Budget 2018 – one of the most expected events not just in the UK but the whole world ahead of Brexit. As this was the last budget drafted before UK leaving the EU, it garnered immense attention worldwide.
Chancellor Philip Hammond stated that this budget was aimed at the hard working families and the people who are the backbone of the British economy. He also said that the times of austerity are coming to an end and a new beginning in the chapters of British economy is to be born. People who didn’t get the full idea of the Budget 2018 can find an accountant nearby to understand intricate details of it.
Let us see the important highlights of the Budget 2018 in this article. It would be better for freelancers and self – employed individuals doing a self-assessment to know these details.
IR 35 tax reform –This is one of the most significant element of Budget 2018 as it directly concerns the freelancers, IT contractors and consultants in UK. This tax reform states that the self-employed people who are hired by employers through a third party companies would pay national insurance rates as the employees rather than at the self-employed rate.
IR 35 was extended to private sector companies to combat tax avoidance through means of ‘disguised employment’. IR 35 was extended to the private sector. This move has triggered backlashes from self-employment community and this tax returns services near you reform will not be implemented until April 2020.
Self-employed people with confusions regarding IR 35 tax reforms can find an accountant online and get a clarity before self-assessment of taxes. To find professional help online, you can do a Google search of ‘accounting firms near me’ to land with a list of accounting professionals
Personal tax allowance – Personal tax allowance rate at which people will start paying taxes has been hiked to £12,500 from a previous figure of £11,850 from this April. The basic rate limit has been increased to £37,500. Also the higher rate Income Tax threshold has been hiked to £50,000.
Small business tax rates – The budget by Philip Hammond has reduced the tax rates for the small businesses. Small businesses with value of up to £51,000 will have their business rates bill slashed by at least 33% percent than before saving these businesses at least £8,000
Apprenticeship fees –
National Living Wage – The National Living Wage has been hiked to £8.21 per hour from £7.83 per hour
Relief for entrepreneurs – The qualifying period of tax relief for entrepreneurs has been extended from 12 months to 2 years. Also the Capital Gains taxes on the sale of their businesses has been fixed at 10% rather than an earlier rate of 28%.

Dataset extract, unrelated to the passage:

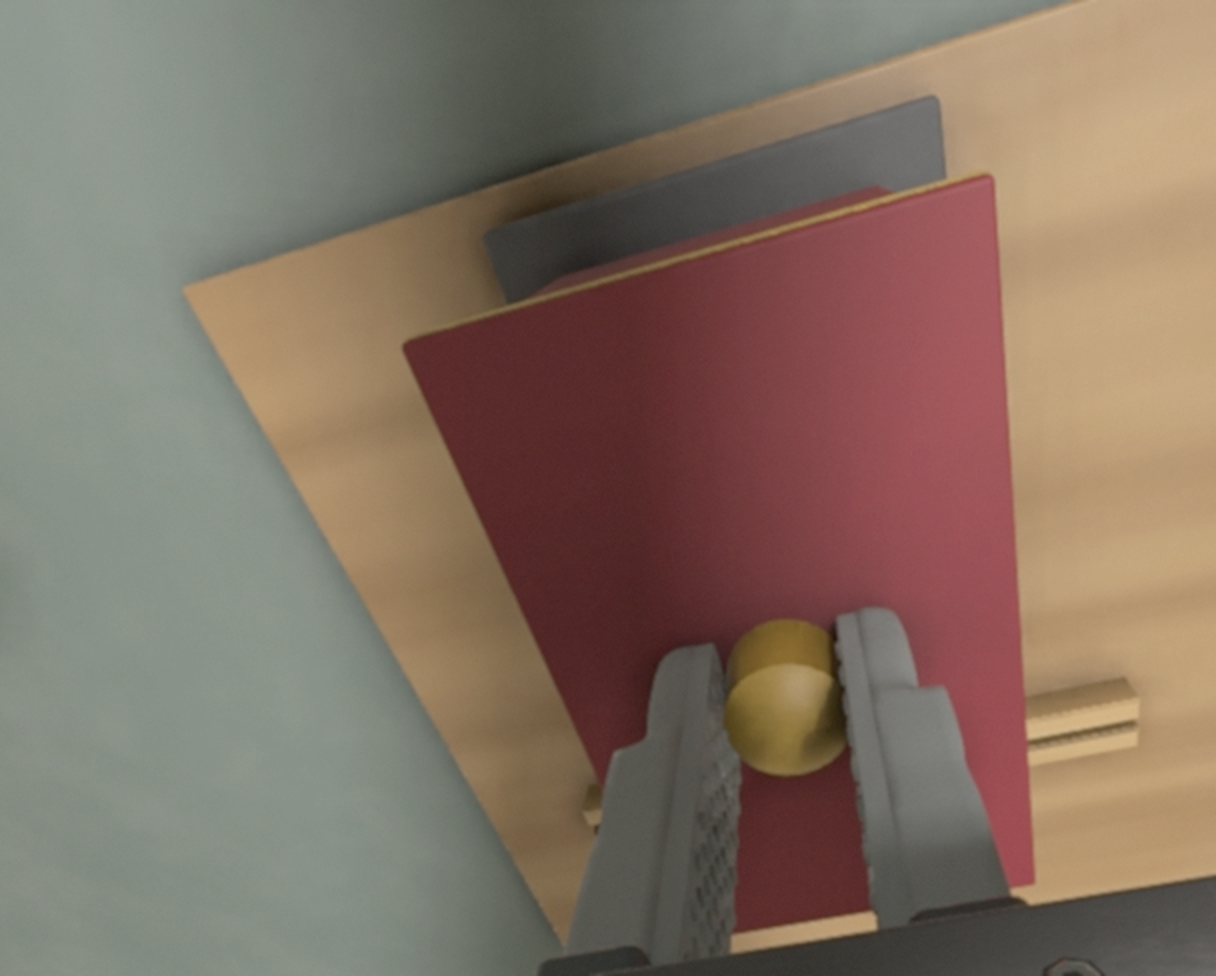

Annual Investment Allowance (AIA) – It was announced that the small businesses will be able to claim £1 million of expenditure per annum for the next two years starting from 1st of January 2019. This will help the small companies to invest in plant and machinery with 100% tax relief.
Incentives for greater capital investment were also announced.

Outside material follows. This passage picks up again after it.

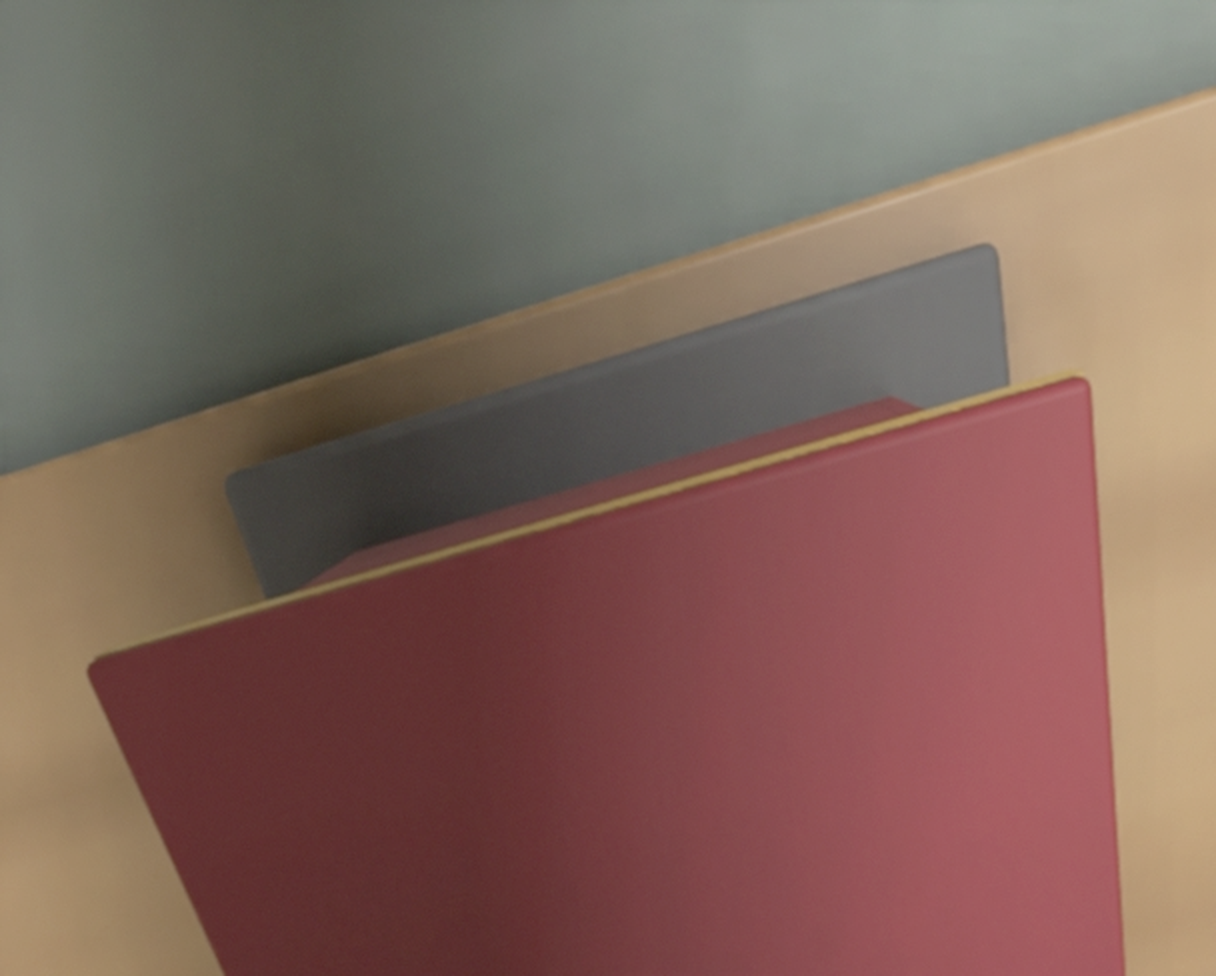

VAT imposition on small businesses – This budget was expected to impose VAT on businesses earning more than £43,000 instead of the £85,000 turnover earlier. But, the VAT imposition for a figure of £43,000 was dropped and remains to stay at £85,000 until 2022. After which a new method of calculation of VAT imposition will be introduced.
Fuel duty freeze – Fuel duty to be frozen for the 9th year in a row.
Digital Services Tax – It was mentioned in the budget that the large social media platforms, search engines and online marketplaces doing business in the country will have to pay a Digital Services Taxes of 2% starting from April 2020. Companies with sales of more than £500 million globally fall under this category.
Corporation Tax – Corporation Tax will be fixed at 19% for the financial year 2019 starting from April 2019 and 17% for the financial year 2020 starting April 2020.
Research and Development tax – Small businesses that conduct R&D through partners can claim reliefs from the R&D tax credits system. The relief amount is to be capped at three times its PAYE and NICs liability for the financial year.
The extension of IR 35 to private sector firms did not draw a good response from the freelancers, contractors, and self-employed individuals. However, it is considered a good move by the lawmakers who believe that it can prevent tax leaks.
Contrary to this fact, a major amount of people have expressed that this budget was the best small business budget that has been delivered. The business rates cut for small businesses and entrepreneurs are welcomed by the taxpaying community.